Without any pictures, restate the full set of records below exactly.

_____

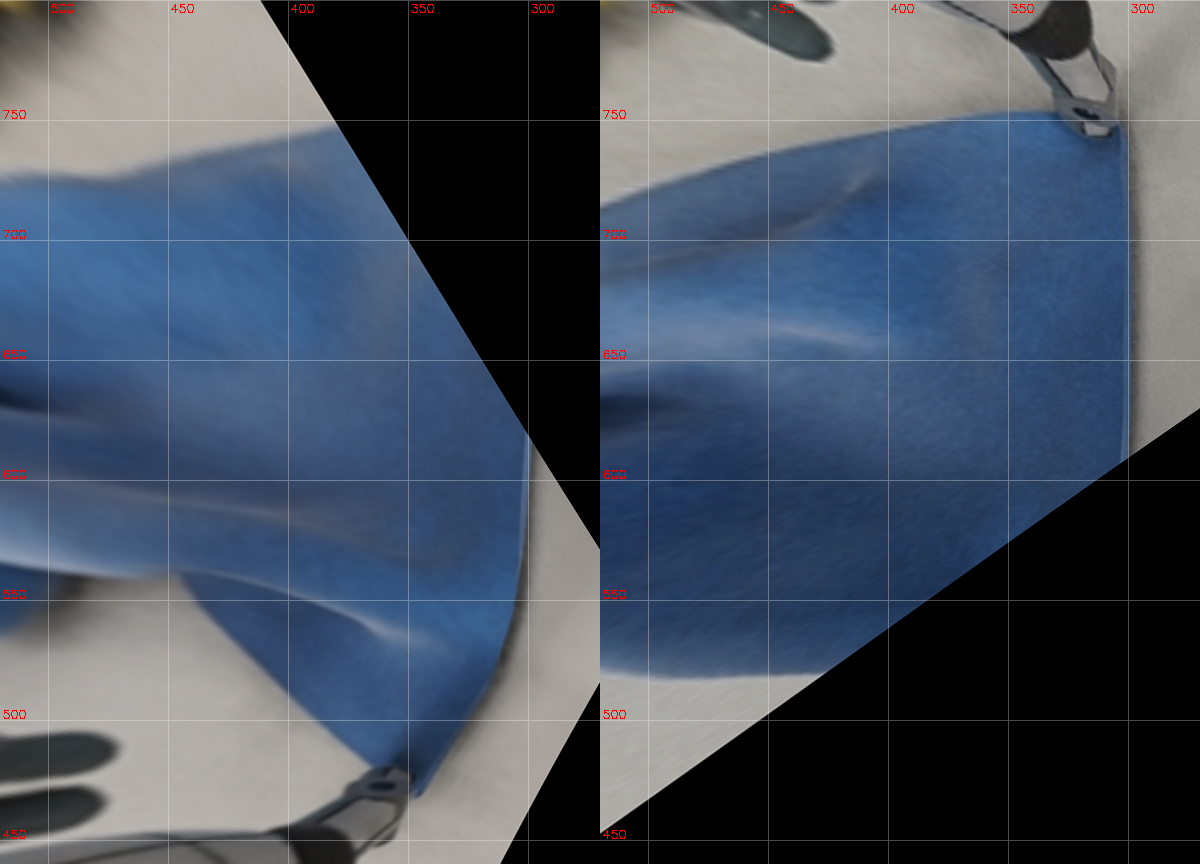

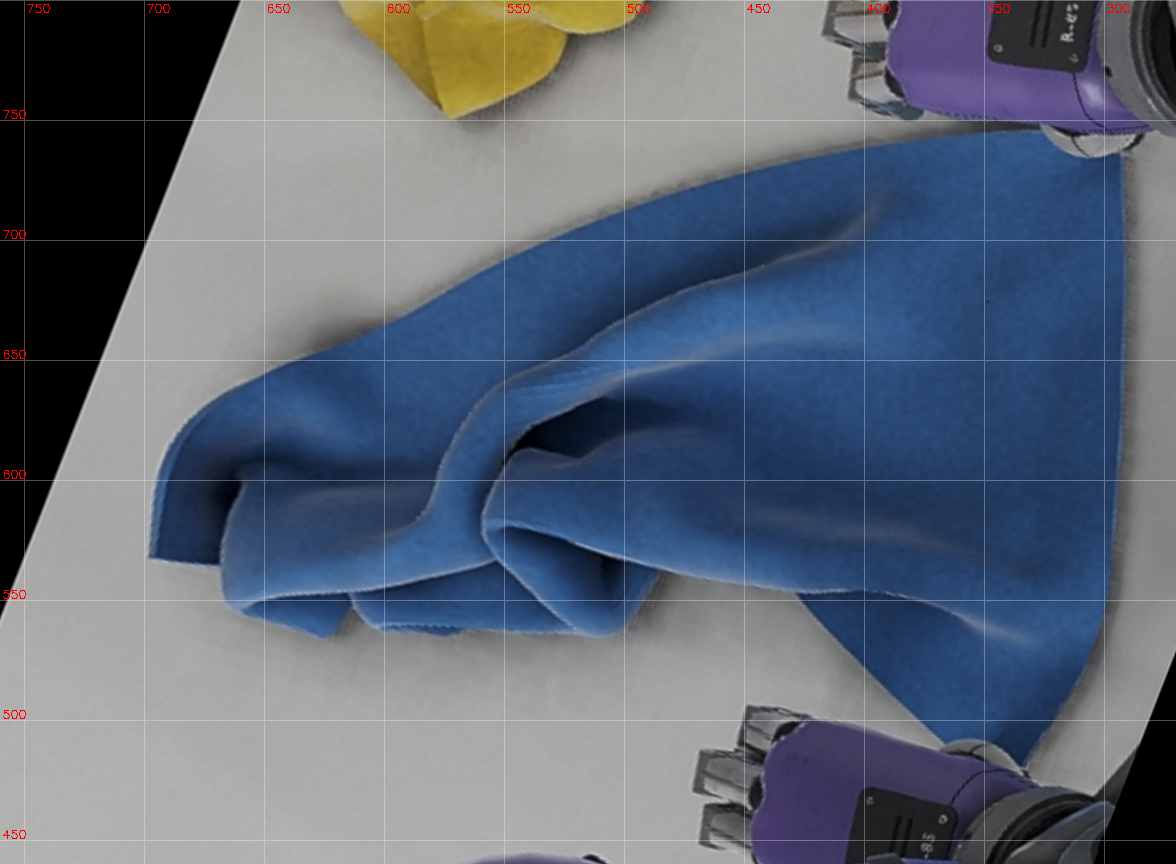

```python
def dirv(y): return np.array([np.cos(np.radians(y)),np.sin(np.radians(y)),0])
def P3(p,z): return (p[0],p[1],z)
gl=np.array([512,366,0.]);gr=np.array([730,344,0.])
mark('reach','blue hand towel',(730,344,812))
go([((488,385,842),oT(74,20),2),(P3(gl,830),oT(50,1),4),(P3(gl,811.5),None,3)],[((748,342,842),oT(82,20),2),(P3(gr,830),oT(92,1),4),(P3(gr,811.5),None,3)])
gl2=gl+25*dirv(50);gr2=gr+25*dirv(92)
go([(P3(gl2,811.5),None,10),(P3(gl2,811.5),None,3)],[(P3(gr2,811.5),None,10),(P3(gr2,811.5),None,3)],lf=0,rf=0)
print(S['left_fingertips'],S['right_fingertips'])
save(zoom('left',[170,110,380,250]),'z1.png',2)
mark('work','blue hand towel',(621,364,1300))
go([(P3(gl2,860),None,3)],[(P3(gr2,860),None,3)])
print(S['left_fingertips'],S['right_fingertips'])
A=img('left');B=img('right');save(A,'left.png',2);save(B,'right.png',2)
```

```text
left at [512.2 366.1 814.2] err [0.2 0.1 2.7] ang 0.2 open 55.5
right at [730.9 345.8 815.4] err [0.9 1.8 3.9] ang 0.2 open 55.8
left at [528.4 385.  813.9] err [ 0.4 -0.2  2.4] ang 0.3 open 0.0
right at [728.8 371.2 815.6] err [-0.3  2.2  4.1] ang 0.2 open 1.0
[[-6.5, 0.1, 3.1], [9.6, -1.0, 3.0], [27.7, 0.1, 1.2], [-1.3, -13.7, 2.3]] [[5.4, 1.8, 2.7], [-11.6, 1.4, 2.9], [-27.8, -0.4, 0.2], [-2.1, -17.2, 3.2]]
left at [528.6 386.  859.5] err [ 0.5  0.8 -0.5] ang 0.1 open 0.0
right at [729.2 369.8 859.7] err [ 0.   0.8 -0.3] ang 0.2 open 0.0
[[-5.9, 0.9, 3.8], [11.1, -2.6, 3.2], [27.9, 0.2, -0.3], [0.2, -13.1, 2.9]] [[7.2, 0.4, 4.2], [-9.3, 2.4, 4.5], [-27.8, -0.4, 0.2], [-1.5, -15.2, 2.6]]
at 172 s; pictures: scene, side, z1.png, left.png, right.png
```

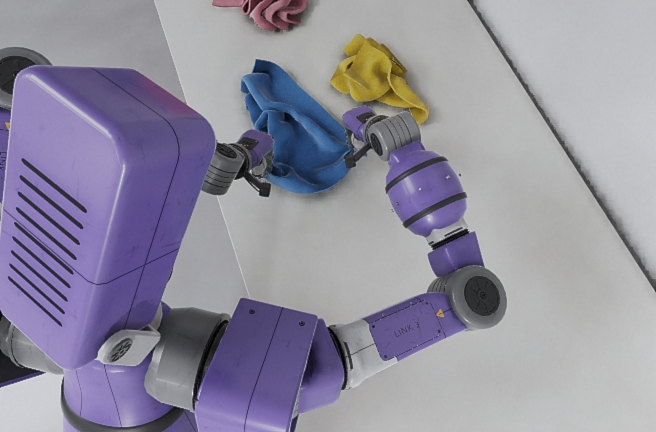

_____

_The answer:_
```python
def dirv(y): return np.array([np.cos(np.radians(y)),np.sin(np.radians(y)),0])
def P3(p,z): return (p[0],p[1],z)
gl=np.array([512,366,0.]);gr=np.array([730,344,0.])
mark('reach','blue hand towel',(730,344,812))
go([((488,385,842),oT(74,20),2),(P3(gl,830),oT(50,1),4),(P3(gl,811.5),None,3)],[((748,342,842),oT(82,20),2),(P3(gr,830),oT(92,1),4),(P3(gr,811.5),None,3)])
gl2=gl+25*dirv(50);gr2=gr+25*dirv(92)
go([(P3(gl2,811.5),None,10),(P3(gl2,811.5),None,3)],[(P3(gr2,811.5),None,10),(P3(gr2,811.5),None,3)],lf=0,rf=0)
print(S['left_fingertips'],S['right_fingertips'])
save(zoom('left',[170,110,380,250]),'z1.png',2)
mark('work','blue hand towel',(621,364,1300))
go([(P3(gl2,860),None,3)],[(P3(gr2,860),None,3)])
print(S['left_fingertips'],S['right_fingertips'])
A=img('left');B=img('right');save(A,'left.png',2);save(B,'right.png',2)
```

```text
left at [512.2 366.1 814.2] err [0.2 0.1 2.7] ang 0.2 open 55.5
right at [730.9 345.8 815.4] err [0.9 1.8 3.9] ang 0.2 open 55.8
left at [528.4 385.  813.9] err [ 0.4 -0.2  2.4] ang 0.3 open 0.0
right at [728.8 371.2 815.6] err [-0.3  2.2  4.1] ang 0.2 open 1.0
[[-6.5, 0.1, 3.1], [9.6, -1.0, 3.0], [27.7, 0.1, 1.2], [-1.3, -13.7, 2.3]] [[5.4, 1.8, 2.7], [-11.6, 1.4, 2.9], [-27.8, -0.4, 0.2], [-2.1, -17.2, 3.2]]
left at [528.6 386.  859.5] err [ 0.5  0.8 -0.5] ang 0.1 open 0.0
right at [729.2 369.8 859.7] err [ 0.   0.8 -0.3] ang 0.2 open 0.0
[[-5.9, 0.9, 3.8], [11.1, -2.6, 3.2], [27.9, 0.2, -0.3], [0.2, -13.1, 2.9]] [[7.2, 0.4, 4.2], [-9.3, 2.4, 4.5], [-27.8, -0.4, 0.2], [-1.5, -15.2, 2.6]]
at 172 s; pictures: scene, side, z1.png, left.png, right.png
```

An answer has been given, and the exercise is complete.